This care worker tried to stop drugs being sold in a homeless day centre. Now she faces prison

TODAY, RUTH Wyner, who for 20 years has worked with the homeless, expects to be jailed. Her crime is that eight people were caught supplying drugs at the day centre she runs.

In the first case of its kind, Wyner, 49, along with John Brock, the manager of the Wintercomfort day centre in Cambridge, were found guilty of "allowing the supply of heroin on their premises". Today they are being sentenced in Kings Lynn Crown Court, Norfolk, and Wyner is preparing herself for at least two years in prison. But it could be longer; there is a maximum sentence of 14 years and/or an unlimited fine.

The conviction last month has far-reaching implications for those who run homeless centres, night shelters and even prisons because drugs usage does happen, despite efforts to prevent it.

Wyner and Brock banned suspected drug users and dealers from the premises, as do many places - including the St Martin-in-the-Fields homeless day centre in central London, visited earlier this week by the Prime Minister - but fell foul of the law because they were deemed not to have taken all "reasonable" steps to stamp out the problem.

Wyner, who has run the centre for five years, said that when she was arrested in May 1998, she was bewildered as she thought the centre had a good relationship with the police. She was told that officers had been running an undercover surveillance operation.

"They told me they'd arrested eight drug dealers as a result. I was still quite calm and said `Great, well done'. We see 120 people a day in the shelter and I knew then I had missed some heroin pushers. I never imagined it would all rebound on me," she said.

The police gathered more than 300 hours of video evidence between February and May 1998, from cameras overlooking the centre as well as from two police officers, posing as homeless people, who carried hidden cameras.
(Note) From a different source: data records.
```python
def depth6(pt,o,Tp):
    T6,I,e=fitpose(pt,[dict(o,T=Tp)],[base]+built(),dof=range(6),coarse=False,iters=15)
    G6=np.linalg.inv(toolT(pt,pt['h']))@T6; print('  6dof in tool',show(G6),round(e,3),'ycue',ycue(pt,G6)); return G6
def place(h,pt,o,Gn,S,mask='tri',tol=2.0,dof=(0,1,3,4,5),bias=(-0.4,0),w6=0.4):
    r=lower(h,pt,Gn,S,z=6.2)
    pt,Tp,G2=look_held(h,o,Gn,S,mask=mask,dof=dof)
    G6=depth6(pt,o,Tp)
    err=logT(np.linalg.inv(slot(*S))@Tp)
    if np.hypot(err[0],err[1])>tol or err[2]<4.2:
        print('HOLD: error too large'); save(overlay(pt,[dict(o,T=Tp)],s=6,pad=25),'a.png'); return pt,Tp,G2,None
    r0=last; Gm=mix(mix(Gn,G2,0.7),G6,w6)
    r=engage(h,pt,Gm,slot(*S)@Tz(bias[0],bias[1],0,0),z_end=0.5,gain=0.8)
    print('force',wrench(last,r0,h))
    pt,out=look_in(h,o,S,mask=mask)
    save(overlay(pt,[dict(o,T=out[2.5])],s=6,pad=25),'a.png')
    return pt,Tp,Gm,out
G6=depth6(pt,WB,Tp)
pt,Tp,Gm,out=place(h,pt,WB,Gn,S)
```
Eighteen months later, Wyner and Brock were in court for a seven-week trial. "Homeless people are very off-putting. Yet I have hardly ever met one who didn't want two things: their own front door and a job. The homeless are the new untouchables and because of my work I am guilty by association," Wyner claimed. "My remit was to become high-profile and publicise their plight. I stuck my neck out and got my head blown off." Wyner said that she had been expecting to be convicted after she heard the judge's summing up. "When it came, the verdict hit me like a 10-ton hammer," she said. "I swayed and momentarily my vision went. Afterwards I noticed how people's attitude to me changed - as if I should be exhibiting some kind of shame for my deeds."

During the trial, it emerged that Wyner and Brock had, in accordance with the confidentiality rules of the Wintercomfort charity, refused to hand over names of people they had barred from the centre. Paul Craig, Detective Inspector of Cambridgeshire police, said it was "entirely justified" but it was "very sad" that the two would probably go to prison. "We would do it again, if evidence came to light that there was widespread use of drugs on any premises, be they a public place or a private home. That is the duty of the police," he said.

Dr George Reid, senior bursar of St John's College, a former Conservative mayor of Cambridge and a trustee of Wintercomfort, said he was "devastated" by the convictions. "This drugs policy was agreed on by all the trustees and modelled, indeed, on that of the Citizens Advice Bureaux," he said. "The two have been criminalised for doing their jobs in good faith."

The policy of confidentiality is used by many charities dealing with vulnerable people who may be involved in illegal activity, both to build up a trusting relationship with their clients, as part of the rehabilitation process, and to protect staff from being attacked.

Roy Wolford, the governor of Park prison in Bridgend, South Wales, said the conviction set a dangerous precedent as it was impossible to keep jails drug free. "If these people are guilty, then prison governors should be brought to book because technically, with the level of drug- taking there demonstrably is in prison, we are failing too. It should come down to reasonableness. Is it reasonable to expect someone to exclude all drug use among a user population with a high drug-user content? No it isn't," he said.

Wyner said: "This is a cruel process. It has destroyed John Brock, my co-defendant. He has had a breakdown and hasn't worked since the arrests. The punishment is for our families too. My daughter is only 16 and missing her will be the very worst part, the bit I am dreading. She is not old enough to be without her mother."